It's a story familiar to many Americans. You want to do work that is interesting and creative, that makes use of your talents and ambition. You immerse yourself in learning the skills and with luck and contacts and hard work you find your first gig, which leads to the second, and after a while you are doing what you dreamed. It does not take long for you to realize that living the dream is more difficult than you anticipated. You find yourself working 60 and 70 hours a week, without any extra pay. You don't have health benefits. You don't have a steady year-round position so you have to pour everything you've got into each job just to be able to get the next one.
Welcome to the world of freelance employment. Welcome to the world of work without unions, without collective bargaining, without any industry-wide standards of employment or compensation or benefits. Welcome to the world of nonfiction basic cable television production. It's a very hard way to make a living, and no way to build a career.
The men and women who write and produce the programs that dominate basic cable television - reality shows, historic reenactments, documentaries and docudramas, the gritty and the glorious - work from show to show and move back and forth between the dozen or so larger production companies in New York, many of which are owned by corporations based in Britain or elsewhere overseas. These larger companies, and another several dozen smaller ones, sell shows to the cable networks like Discovery, National Geographic, History, and A&E. Most of the writer-producers are considered employees, although some companies pretend they are "independent contractors" and deprive them of unemployment insurance, Social Security contributions, and workers compensation coverage.
Everyone works extremely long hours without overtime pay. Almost no one gets health or pension benefits. A serious illness is a catastrophe. Raising a family is a pipe dream.

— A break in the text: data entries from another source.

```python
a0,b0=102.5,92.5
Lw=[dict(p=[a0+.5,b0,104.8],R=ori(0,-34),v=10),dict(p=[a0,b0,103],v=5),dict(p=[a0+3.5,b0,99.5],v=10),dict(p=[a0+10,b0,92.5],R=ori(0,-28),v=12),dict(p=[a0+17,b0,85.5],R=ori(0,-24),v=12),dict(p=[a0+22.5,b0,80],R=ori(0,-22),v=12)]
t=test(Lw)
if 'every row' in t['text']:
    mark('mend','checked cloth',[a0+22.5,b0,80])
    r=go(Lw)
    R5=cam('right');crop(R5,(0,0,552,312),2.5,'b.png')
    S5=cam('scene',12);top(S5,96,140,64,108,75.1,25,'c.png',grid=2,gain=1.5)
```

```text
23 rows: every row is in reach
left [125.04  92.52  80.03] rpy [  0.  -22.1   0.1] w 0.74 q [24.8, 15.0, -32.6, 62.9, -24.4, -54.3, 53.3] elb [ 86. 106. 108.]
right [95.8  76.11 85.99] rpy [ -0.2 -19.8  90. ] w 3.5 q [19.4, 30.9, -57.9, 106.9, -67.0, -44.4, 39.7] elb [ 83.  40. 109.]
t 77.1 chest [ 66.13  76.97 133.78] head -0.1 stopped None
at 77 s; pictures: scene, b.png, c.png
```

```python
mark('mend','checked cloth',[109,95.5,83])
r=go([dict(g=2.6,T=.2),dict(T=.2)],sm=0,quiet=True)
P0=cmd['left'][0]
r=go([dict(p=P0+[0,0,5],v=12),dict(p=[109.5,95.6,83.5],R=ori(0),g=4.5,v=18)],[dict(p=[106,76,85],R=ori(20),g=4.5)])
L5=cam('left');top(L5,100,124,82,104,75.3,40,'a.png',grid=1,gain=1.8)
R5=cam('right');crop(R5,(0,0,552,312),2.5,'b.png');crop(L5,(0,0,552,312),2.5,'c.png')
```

Starting a few years ago the writer-producers of nonfiction basic cable in New York decided this was not a way to earn a living, and they approached the Writers Guild of America, East to begin a campaign to bring union representation, and union-negotiated terms and conditions, to the industry. It has been a long and difficult struggle because of the transient nature of employment, because people are working so hard they don't have a lot of extra time to organize and agitate, and because many of the employers would rather fight than provide better, more stable jobs. But slowly, and surely, the producers and associate producers are winning gains with the WGAE. Our project is ambitious but straightforward: we want to make nonfiction basic cable television a place where people can build sustainable careers doing work they find meaningful without burning themselves out. This is what the Writers Guild and the other entertainment unions were able to do in network television years ago, and the fact that struggle took place many years ago obscures the reality that it, too, took a lot of time and perseverance to succeed.
Presumably the cable networks, which depend on large audiences to remain profitable, would prefer that secrecy shroud the awful working conditions endured by the men and women who make the shows. But facts are facts, and we hope that subscribers and advertisers let the cable companies know that things must change. This is not a zero-sum game. In the long run, empowering writer-producers to build decent careers will be essential to enhancing and maintaining the quality of the shows that people love to watch.
In the meantime, we will continue the industry-wide approach to building better conditions, where collective bargaining brings health benefits and paid time off and compensation minimums and basic provisions like union security and a grievance-and-arbitration mechanism. This is not always an easy process, and it is rarely quick, but it is vital to the future of an industry in which writer-producers can do productive work without burning themselves out.